In what could be an important decision for the IT outsourcing industry and its customers, a London court recently ruled that EDS (now part of Hewlett-Packard) must pay damages to a former outsourcing customer for failing to live up to its sales pitch.
British Sky Broadcasting (BskyB) had signed a £48 million outsourcing contract with EDS to build a customer service system in 2000, but terminated the deal early in 2002 after what it said was "woeful" performance by the IT service provider. BSkyB alleged deceit, negligent misrepresentation and breach of contract by EDS.
Although the total costs and damages will be determined at a later date, BskyB said it expects EDS will be liable to pay at least £200 million—more than four times the amount of the original contract.
"This size of claim for a fraudulent statement made prior to an IT contract being signed is unprecedented within the U.K.," says Peter Brudenall, a partner in the London office of law firm Hunton & Williams.
The damages include the "cost of replacement services" several times the contract price, which is unusual, according to Dan Hildebrand, a partner in Mayer Brown's litigation practice.
In fact, it's rare that an outsourcing dispute makes it to court, let alone to a final decision. And given the result, many outsourcing experts expect this could have implications not just in the U.K. but industry-wide.
"Customers are often discouraged to take on their vendor in such a manner and settle for far lower compensation than they could otherwise get in court," says Phil Fersht, an independent outsourcing analyst and author of the outsourcing blog Horses for Sources.
Vendors want to avoid the bad publicity of a trial, and the customers just want the problem to go away. Consequently, disputes are often arbitrated outside of the courts, which results in confidential settlements.
"This could set a precedent to encourage more customers to seek damages for business impact caused by poor IT delivery performance," Fersht says.
"The basic lesson is the same on both sides of the pond," says James Harvey, a partner in the Hunton & Williams outsourcing and privacy group in Atlanta. "Customers need to pay attention to what suppliers say so that they're sure they get the full benefit of suppliers' statements. And suppliers need to be somewhat more thoughtful with their pursuits so that they don't overpromise, underperform and then get brought to task for it."
Although the U.K. court ruling was decided largely on the basis of facts from one person's statements as opposed to systematic failings of the outsourcer or outsourcing vendors as a whole, says Brudenall, dissatisfied outsourcing customers may go digging through notes from the pre-contract courtship phase of their relationships to see if arguments around fraud can be made.
"The letter of the contract will generally prevail under U.S. law," explains Harvey, "unless a complaining party is able to prove that there was fraud in the inducement to sign the agreement or intentional misrepresentation or something of that nature that would cause a court to look beyond the contract itself."

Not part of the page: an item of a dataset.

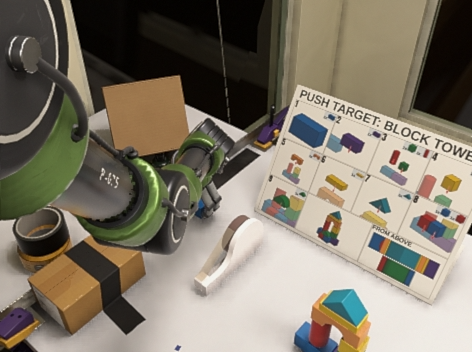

It's likely only large or high-profile outsourcing customers might consider this kind of lawsuit, but Fersht says he's already seeing several vendors trying to preventatively terminate unhappy—and unprofitable—relationships where delivery is not meeting expectations.
"It's not always the vendor's fault," Fersht points out. "It's often a combination of poor relationship management on both sides."

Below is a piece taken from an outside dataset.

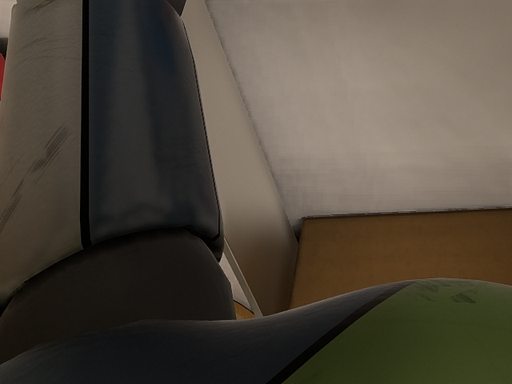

The cost of establishing an outsourcing agreement could also go up as a result of customers engaging in more extensive due diligence on their providers' pitch, notes Harvey. And, says Brad Peterson, a partner in Mayer Brown's sourcing practice who helps companies contract with IT vendors, "it will be harder for customers to get vendors to accept risk."
What's unclear is whether this case is likely to influence vendors' sales tactics. "The days of IT suppliers making grandiose claims about the abilities of the company or a particular piece of technology should be over," says Brudenall. "If suppliers learn anything from this case, it is that courts—in the U.K. at least—will come down hard on any supplier found to have given misleading and fraudulent statements to a customer in order to win the business."
Vendors already know the risks of putting "optimists" on commission, says Peterson, and have controls in place to manage that.
Still, "the pressure to win business is greater than ever," says Fersht. Some providers may continue to promise the moon, and "just try harder not to mess up with clients in the future." That could mean greater attention to SLAs in the negotiation process and increased investment in project management and client delivery expertise.
Diligent IT outsourcing customers should make sure their contracts capture as much of what is said during sales and negotiations as possible.
"Customers need to take the time and invest the energy to get the contract right and to document exactly what products and services they think they're buying," advises Harvey. "Without that, customers are left trying to prove that the supplier has engaged in fraud or misrepresentation, and that's a difficult task from a legal perspective. It's much better to get it right the first time and use the contracting process as a sort of due diligence period to really test and probe and capture what the suppliers are trying to sell."